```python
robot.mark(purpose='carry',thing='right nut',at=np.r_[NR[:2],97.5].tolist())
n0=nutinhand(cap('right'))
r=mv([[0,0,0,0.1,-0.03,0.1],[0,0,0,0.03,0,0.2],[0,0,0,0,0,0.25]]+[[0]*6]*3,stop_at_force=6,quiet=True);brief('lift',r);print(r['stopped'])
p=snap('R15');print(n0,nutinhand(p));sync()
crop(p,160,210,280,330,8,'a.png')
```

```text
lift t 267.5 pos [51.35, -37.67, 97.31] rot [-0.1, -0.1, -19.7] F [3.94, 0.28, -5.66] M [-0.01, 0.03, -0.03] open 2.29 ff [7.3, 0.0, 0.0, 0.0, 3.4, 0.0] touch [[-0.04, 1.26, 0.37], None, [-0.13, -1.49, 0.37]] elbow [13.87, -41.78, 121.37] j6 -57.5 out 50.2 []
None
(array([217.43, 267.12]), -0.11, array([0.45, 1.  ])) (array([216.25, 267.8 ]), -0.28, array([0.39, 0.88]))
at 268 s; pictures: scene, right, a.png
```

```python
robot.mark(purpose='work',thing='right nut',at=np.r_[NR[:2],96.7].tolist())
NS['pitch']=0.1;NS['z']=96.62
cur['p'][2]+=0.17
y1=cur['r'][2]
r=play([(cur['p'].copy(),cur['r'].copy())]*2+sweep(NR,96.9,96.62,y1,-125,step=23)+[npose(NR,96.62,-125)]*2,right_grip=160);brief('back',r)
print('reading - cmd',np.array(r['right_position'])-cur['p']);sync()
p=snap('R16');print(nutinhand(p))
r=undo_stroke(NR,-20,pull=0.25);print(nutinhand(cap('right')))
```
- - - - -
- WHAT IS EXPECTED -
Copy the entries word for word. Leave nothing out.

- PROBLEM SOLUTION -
```python
robot.mark(purpose='carry',thing='right nut',at=np.r_[NR[:2],97.5].tolist())
n0=nutinhand(cap('right'))
r=mv([[0,0,0,0.1,-0.03,0.1],[0,0,0,0.03,0,0.2],[0,0,0,0,0,0.25]]+[[0]*6]*3,stop_at_force=6,quiet=True);brief('lift',r);print(r['stopped'])
p=snap('R15');print(n0,nutinhand(p));sync()
crop(p,160,210,280,330,8,'a.png')
```

```text
lift t 267.5 pos [51.35, -37.67, 97.31] rot [-0.1, -0.1, -19.7] F [3.94, 0.28, -5.66] M [-0.01, 0.03, -0.03] open 2.29 ff [7.3, 0.0, 0.0, 0.0, 3.4, 0.0] touch [[-0.04, 1.26, 0.37], None, [-0.13, -1.49, 0.37]] elbow [13.87, -41.78, 121.37] j6 -57.5 out 50.2 []
None
(array([217.43, 267.12]), -0.11, array([0.45, 1.  ])) (array([216.25, 267.8 ]), -0.28, array([0.39, 0.88]))
at 268 s; pictures: scene, right, a.png
```

```python
robot.mark(purpose='work',thing='right nut',at=np.r_[NR[:2],96.7].tolist())
NS['pitch']=0.1;NS['z']=96.62
cur['p'][2]+=0.17
y1=cur['r'][2]
r=play([(cur['p'].copy(),cur['r'].copy())]*2+sweep(NR,96.9,96.62,y1,-125,step=23)+[npose(NR,96.62,-125)]*2,right_grip=160);brief('back',r)
print('reading - cmd',np.array(r['right_position'])-cur['p']);sync()
p=snap('R16');print(nutinhand(p))
r=undo_stroke(NR,-20,pull=0.25);print(nutinhand(cap('right')))
```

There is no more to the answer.